Rohit

Abstract

Introduction: Sickle cell anemia is a genetic disorder commonly seen in rural population of western and central India. Being an important cause of hemolytic anemia, repeated blood transfusions are frequently required for the sickle cell anemia cases. Few studies have exclusively addressed hematological profile of sickle cell disease patients. This study was planned to study the hematological profile of children with special reference to body iron stores. Methods: This was a prospective observational study carried out in department of pediatrics S.B.K.S MIRC. All the confirmed cases of children diagnosed with sickle cell disease or sickle β thalassemia were subjected to complete hematological analysis in special reference to body iron store by evaluation of serum iron, TIBC, % transferrin saturation and serum ferritin to find out total body iron store. Results: About 110 patients were included in the study. In our study low MCV values were seen in 60.4% of patients, low MCH values in 84.9% of patients while MCHC was normal in 94.3% of patients. Serum iron levels showed normal values in majority of patients (94.3%) while transferrin saturation was low in 62.3% patients thus showing the discrepancy on correlating both values for diagnosis of iron deficiency. Conclusion: Out of various parameters for diagnosis of iron status in SCD-SS patients, low MCV, MCH, Serum iron level and transferrin saturation more consistently associated with iron deficient state.

Key words- Sickle cell disease, Serum iron, % transferrin saturation, TIBC, Anemia

Manuscript received: 16th May 2017, Reviewed: 26th May 2017
Author Corrected: 4th June 2017, Accepted for Publication: 12th June 2017

Introduction

Sickle Cell Disease (SCD) is one of the most common childhood-onset, single-gene disorder affecting approximately 80,000 people in India. Worldwide approximately 300,000 infants are born with Sickle Cell Disease. Sickle cell trait is most common in individuals originating from Africa, South America, Central America, the Caribbean islands, the Mediterranean, India, and Saudi Arabia [1].

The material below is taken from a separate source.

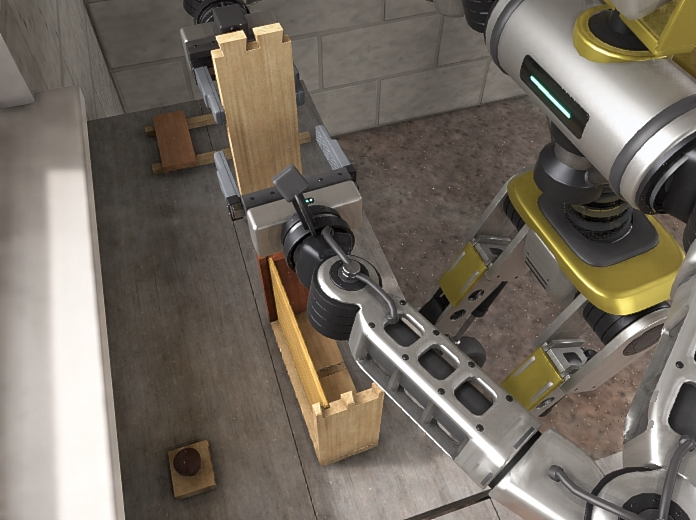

Sickle cell disease results from an inherited hematological disorder involving defects in normal haemoglobin production. Sickle cell syndromes include sickle cell anaemia (SCD-SS), Haemoglobin SC (SCD-SC), Haemoglobin S beta thalassemia (SCD-β-thal) and Sickle cell Trait (SCT-SA).

Sickle cell disease (SCD-SS) is the most common and severe variant. It results when an individual inherits a substitution of valine for the normal glutamic acid in the β- globin chain of haemoglobin from both parents [2]. This substitution alters the haemoglobin molecule so it crystallizes and deforms the red cell into a sickle shape when the haemoglobin loses oxygen. Both parents must be carriers of the defected gene in order for the transmission of the disease to occur. Children who only inherit one sickle cell gene have an SCD-AS pattern, the A representing a normal haemoglobin gene. This is also referred to as sickle cell trait. Overt symptoms rarely occur in this variant [3].

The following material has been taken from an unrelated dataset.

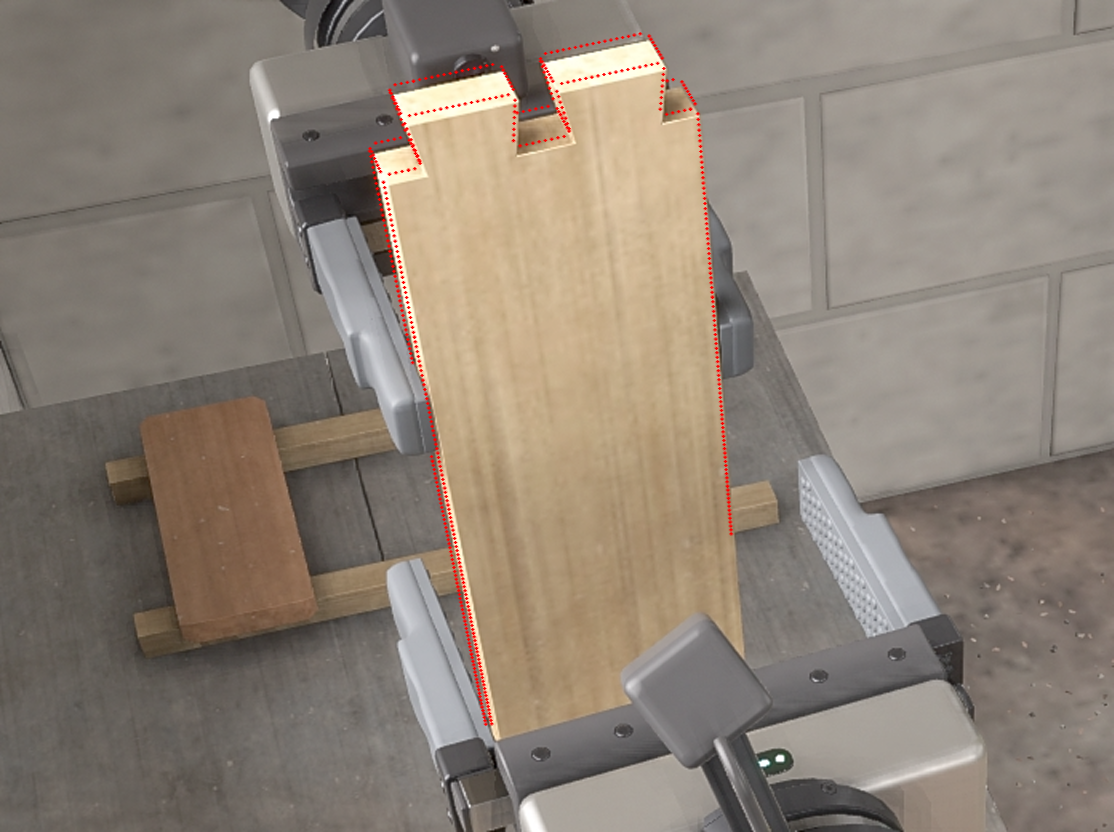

The clinical manifestations of sickle cell anemia result from increased blood viscosity and vascular obstruction by deformed sickled red cells. These clinical difficulties are related to the loss of oxygen to necessary tissue areas, in that the flexibility of the red blood cells is lessened causing a decrease in their ability to carry oxygen. This causes vascular occlusions, hemorrhages, infarctions and ischemic necrosis of tissues and organs throughout the body causing several complications including recurrent vaso-occlusive crises and associated stroke, splenic sequestration crisis, aplastic crisis, infections, bone damage (i.e. hip necrosis), jaundice, leg ulcers, priapism, delayed growth, fatigue and painful episodes [ 2, 4].

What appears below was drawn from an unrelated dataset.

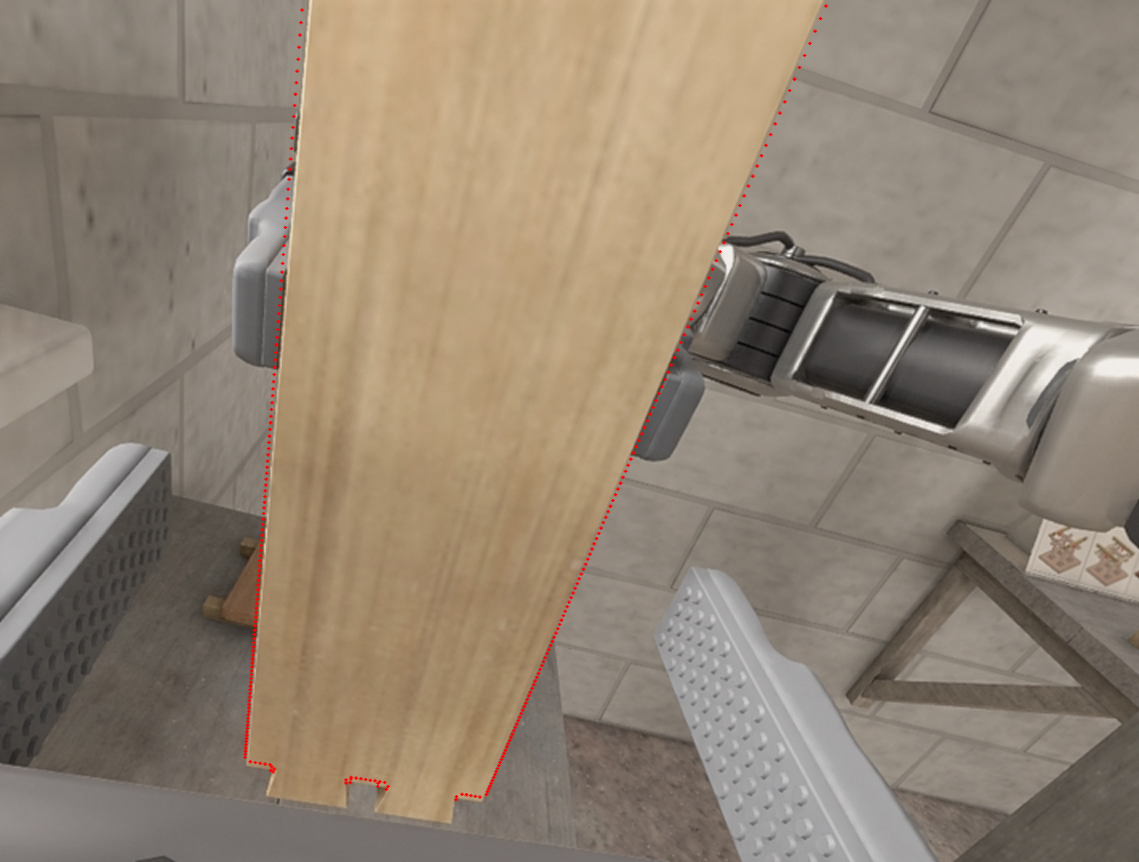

With the realization that patients with sickle cell anemia may lead relatively normal lives with Hb levels between 7.0 and 9.0 g/dl, regular blood transfusions are no longer used in the management of these patients. However, blood transfusions may be necessary for complications such as an ‘aplastic’ or ‘sequestration’ crisis. Among the hazards of repeated blood transfusion is accumulation of iron as the human body has no effective physiological mechanism for excreting excess iron [5]. Therefore, in conditions where transfusions are frequently indicated, exogenous iron can accumulate, circulate as non - transferrin bound iron, enter tissues, form reactive oxygen species and result in end organ damage.

It has been reported that iron deficiency anemia is uncommon in individuals with sickle cell disease because of availability of an adequate iron source potentially from increased red cell turnover and from blood transfusion [6,7]. It is believed that iron released by hemolysis is available for reutilization and that iron deficiency is uncommon in these conditions.

However, contrary to the previous belief few studies reported that iron deficiency was common than expected in untransfused sickle cell anemia cases [8,9]. Iron deficiency anemia often goes unnoticed because the sickle cell disease patients are already anemic. Iron deficiency in sickle cell patients may result in lowering the intracellular haemoglobin concentration and this may ameliorate sickling [5]. The patients with sickle cell disease do not acquire excessive iron burden during the first two decades of life.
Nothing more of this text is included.